Apricity Combines with Chinoiserie in Villa Ada

If ‘April is the cruellest month’ (as the opening line of one of the last century’s greatest poems says) then surely November is the saddest. It is the start of advent but Christmas seems still so far away (although it will catch up with us before we know it!). The days become ever shorter preparing us for that most mournful of days: St Lucy eve. As John Donne describes it:

 The sun is spent, and now his flasks

         Send forth light squibs, no constant rays;

Yet I should not complain. We have had a sequence of totally wonderful winter days with true blue skies at Bagni di Lucca. But if you just step into a shadow then it’s soooooo cold!

There are blog posts and facebook entries that inspire and two of them joined together to make my day.

The first was that of UK tour guide and writer par excellence Stephen Liddell with his post linked at:


Yes, Stephen’s introduced me to a word I knew not but could easily apply to describe the sensation of feeling the light squibs of the winter sun upon me. It’s ‘apricity’ and what a wonderful word it is and sounds.

The second was a facebook entry and photo by Rita Gualtieri, a local friend, who showed me a Gingko Biloba in Lucca’s botanical gardens in the fullness of its autumn colouring:


She then posted a picture of a Gingko Biloba in Villa Ada gardens, Bagni di Lucca. It did look so sorry for itself in the abandoned grounds of what used to be the English Florentine consul’s summer residence.

The whole area seemed so neglected: like a gorgeous nymph left alone in a forest where no-one could find her and gaze upon her infinite beauty.


The ginkgo biloba is a living fossil of a tree and dates back 250 million years to the Permian era. After the atom bomb was dropped on Hiroshima, the only living things found to survive were six Ginkgo trees!

The only other Gingko tree I can remember seeing in this part of the world is in the botanical gardens of Lucca but there’s also one in another tristfully neglected spot – the garden of the Duke of Lucca’s summer villa just above the terme. (see my post at https://longoio.wordpress.com/2013/08/13/atishoo-atishoo-we-all-fall-down/ ).  The seeds of the fruit are esteemed in Chinese cuisine – that is, if you can bear to collect them since their smell has been described as half way between very rancid butter and vomit.

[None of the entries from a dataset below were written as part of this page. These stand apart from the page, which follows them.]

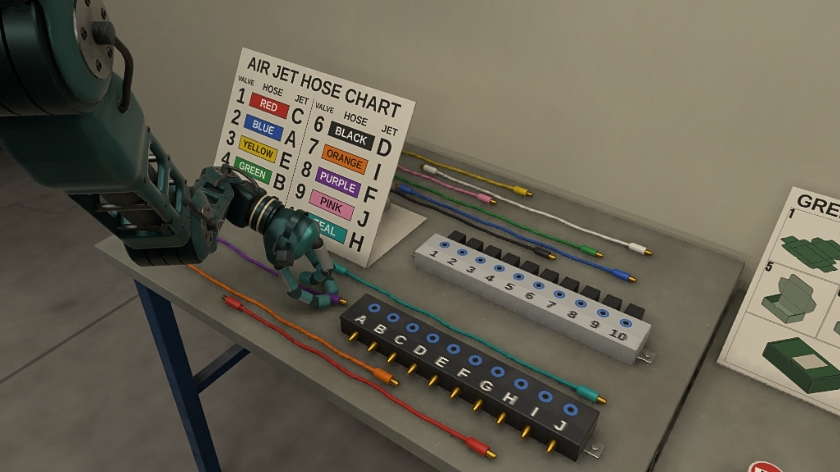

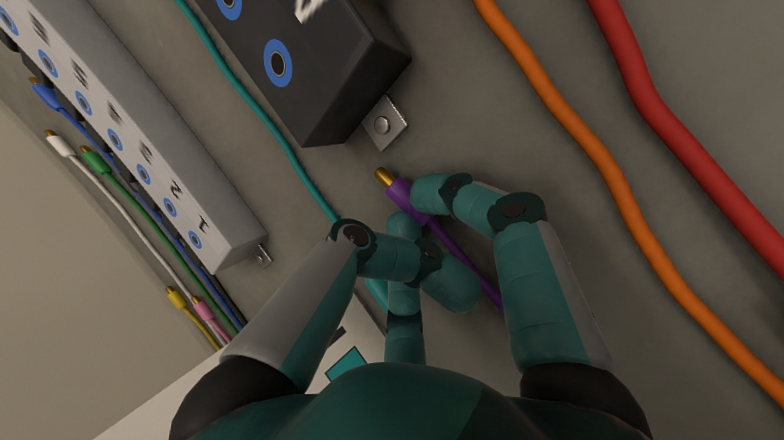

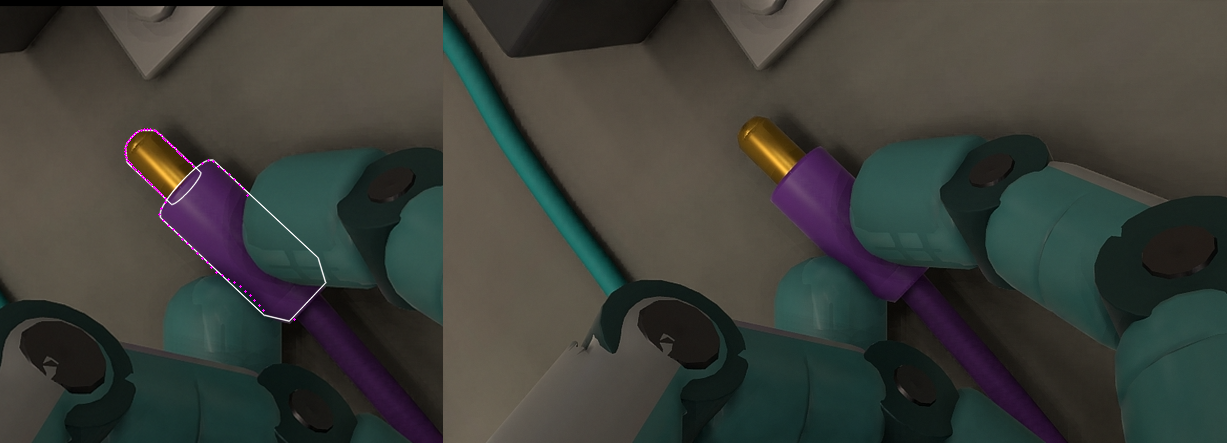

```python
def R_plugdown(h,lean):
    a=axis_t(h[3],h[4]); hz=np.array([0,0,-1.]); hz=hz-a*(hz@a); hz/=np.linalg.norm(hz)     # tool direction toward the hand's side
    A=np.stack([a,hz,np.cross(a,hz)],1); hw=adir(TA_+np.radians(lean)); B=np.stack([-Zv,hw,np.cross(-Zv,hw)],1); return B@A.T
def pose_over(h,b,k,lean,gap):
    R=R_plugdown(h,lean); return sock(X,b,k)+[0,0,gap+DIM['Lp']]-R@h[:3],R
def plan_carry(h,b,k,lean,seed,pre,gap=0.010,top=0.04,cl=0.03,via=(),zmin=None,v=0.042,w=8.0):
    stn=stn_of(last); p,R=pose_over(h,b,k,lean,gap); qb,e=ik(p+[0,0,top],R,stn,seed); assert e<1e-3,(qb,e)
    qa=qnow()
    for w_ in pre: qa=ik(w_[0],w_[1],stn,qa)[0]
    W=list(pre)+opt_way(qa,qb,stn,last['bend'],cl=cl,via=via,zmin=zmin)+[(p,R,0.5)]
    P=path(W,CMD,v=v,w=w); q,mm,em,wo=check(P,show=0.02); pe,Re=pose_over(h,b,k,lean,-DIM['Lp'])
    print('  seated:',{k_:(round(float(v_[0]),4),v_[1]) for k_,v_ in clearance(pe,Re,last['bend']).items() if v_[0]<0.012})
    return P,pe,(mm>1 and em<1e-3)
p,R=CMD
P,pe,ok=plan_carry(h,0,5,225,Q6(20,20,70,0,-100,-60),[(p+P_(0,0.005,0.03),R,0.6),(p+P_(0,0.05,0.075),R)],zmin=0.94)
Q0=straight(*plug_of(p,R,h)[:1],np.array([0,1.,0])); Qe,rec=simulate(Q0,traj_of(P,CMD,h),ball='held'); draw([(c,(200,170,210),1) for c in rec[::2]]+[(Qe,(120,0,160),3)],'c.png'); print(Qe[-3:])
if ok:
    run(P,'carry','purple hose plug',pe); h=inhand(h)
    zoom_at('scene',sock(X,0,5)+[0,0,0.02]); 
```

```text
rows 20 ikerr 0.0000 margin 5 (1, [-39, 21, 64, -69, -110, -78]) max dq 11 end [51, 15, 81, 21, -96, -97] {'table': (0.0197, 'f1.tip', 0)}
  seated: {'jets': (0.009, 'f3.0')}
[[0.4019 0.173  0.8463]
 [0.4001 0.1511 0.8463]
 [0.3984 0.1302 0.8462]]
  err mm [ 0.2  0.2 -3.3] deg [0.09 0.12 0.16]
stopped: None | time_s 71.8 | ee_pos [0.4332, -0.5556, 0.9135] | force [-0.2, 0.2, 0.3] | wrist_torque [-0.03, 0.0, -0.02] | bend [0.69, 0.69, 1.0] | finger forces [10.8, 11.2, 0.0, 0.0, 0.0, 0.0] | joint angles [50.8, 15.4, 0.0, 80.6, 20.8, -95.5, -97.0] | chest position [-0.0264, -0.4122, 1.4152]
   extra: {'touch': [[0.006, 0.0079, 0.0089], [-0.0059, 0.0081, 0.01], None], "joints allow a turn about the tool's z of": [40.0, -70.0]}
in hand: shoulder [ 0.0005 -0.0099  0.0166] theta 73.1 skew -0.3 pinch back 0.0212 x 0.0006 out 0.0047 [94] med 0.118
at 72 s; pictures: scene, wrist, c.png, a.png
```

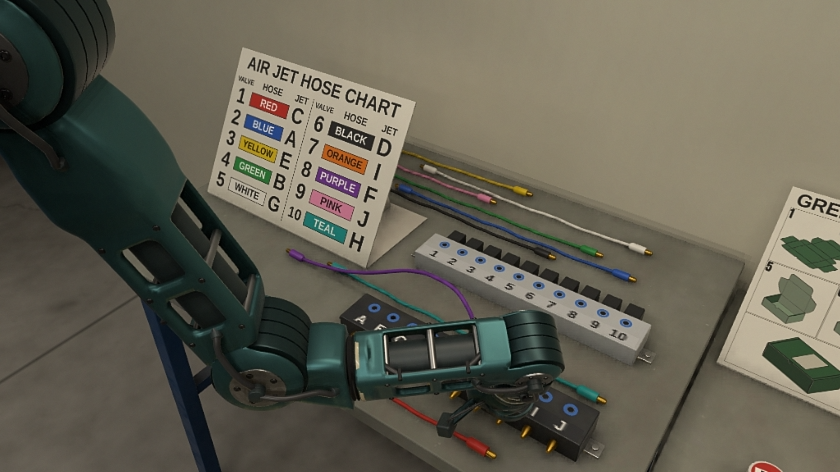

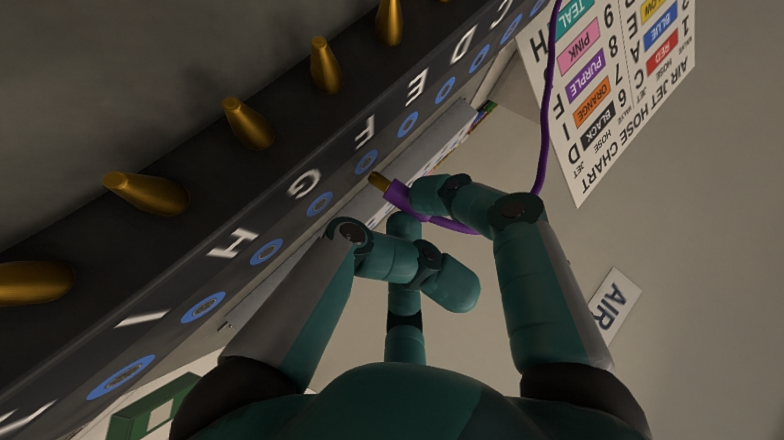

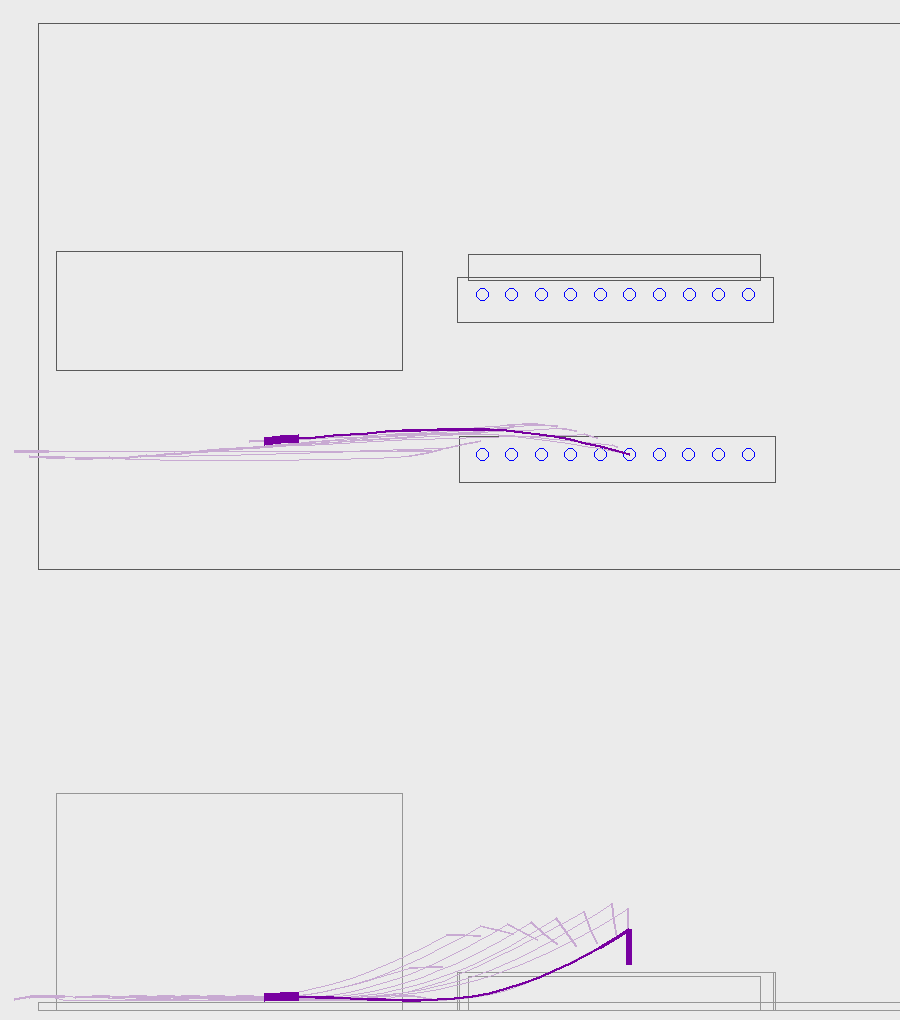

Today, walking through the gardens that once had held happier memories but now were falling apart as we all must do in our short lives, I experienced a transcendentally beautiful afternoon with a cloudless sky and a sun promising humanity that it would never let us down even in the coldest of winters.

I even met some friends who showed me precisely the Gingko Biloba so badly battered in last year’s February storms. The tree had been shed of all its fantail leaves by the strong winds of recent days. Scattered among the already dark brown and withered leaves of the other trees they shone a bright gold like nature’s own coinage among the dimming ground.

I was truly experiencing apricity and quite overjoyed about it.

With the bamboos, China’s very special Gingko tree,  and the steps that seemed to lead to a temple I felt I was back in the east. I half expected a Panda to appear in the trance-like state I had entered.

Thankyou Stephen and Rita. Even through the ether, you helped me open my heart to the beauty of this earth at a time when all nature seems to close up on us.


4 thoughts on “Apricity Combines with Chinoiserie in Villa Ada

  1. I love Ghingko Biloba trees. There is a lovely specimen in Via Elisa in Lucca. There was a fabulous one beside the road at Porta Elisa, but it was recently removed to make way for the double roundabout. It is such a pity to see Villa Ads empty.

    • A visit to Villa Ada and its garden does give one a considerable tinge of melancholy. I’m glad to say that the Gingko that was removed at Porta Elisa has been transplanted to the Sant’Anna area of Lucca near the bus-stop on Via De Gasperi.